State Privacy Laws and Their HIPAA Implications for Pharmaceutical Manufacturers
Compliance Strategies Needed
The HHS Privacy Rule, part of the Administrative Simplification standards adopted under the Health Insurance Portability and Accountability Act of 1996 (HIPAA), generally affects pharmaceutical manufacturers only in their "business associate" and research roles. Drug companies typically are not subject to the more comprehensive regulation applicable to "covered entities." However, certain states are now enacting their own privacy laws that define pharmaceutical manufacturers as "covered entities," thus subjecting them to a broader array of HIPAA or HIPAA-like privacy constraints. To date, laws in California and Texas have the most substantial privacy compliance implications for drug companies.
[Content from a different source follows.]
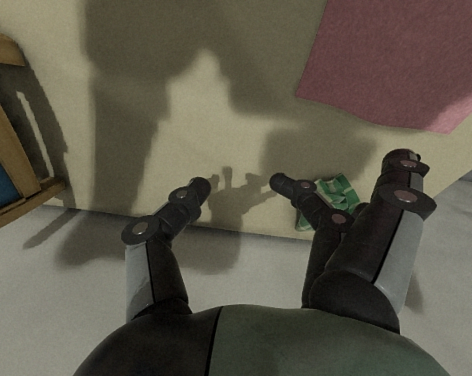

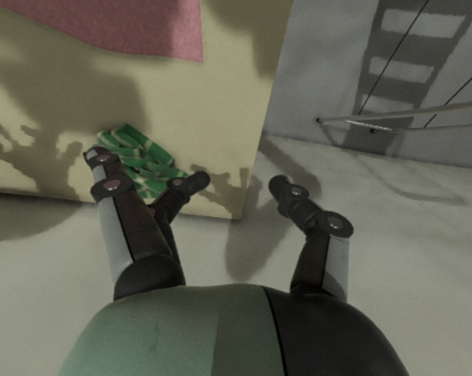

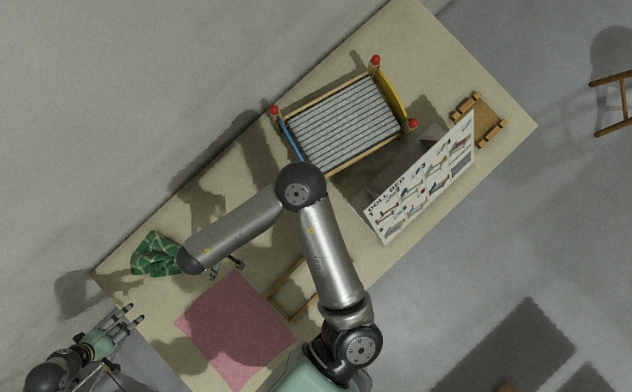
Because state privacy laws that are more stringent than the HIPAA Privacy Rule are not preempted by federal law, they pose new compliance dilemmas for pharmaceutical manufacturers. One is the very real problem of identifying reliably what conduct is subject to regulation by the state in question. Another concerns selecting among compliance strategy options, which include (1) standardizing the company's privacy policies using the most stringent rules or (2) implementing tailored guidelines on a state-by-state basis. Seeking to reduce costs and compliance risks, many drug companies are expected to follow the lead of national managed care organizations and include the strictest state privacy laws in their company-wide privacy guidelines. In any event, pharmaceutical manufacturers must become familiar with HIPAA, state privacy laws, the relationship between these bodies of law, and how best to integrate the more stringent state privacy requirements into their business practices.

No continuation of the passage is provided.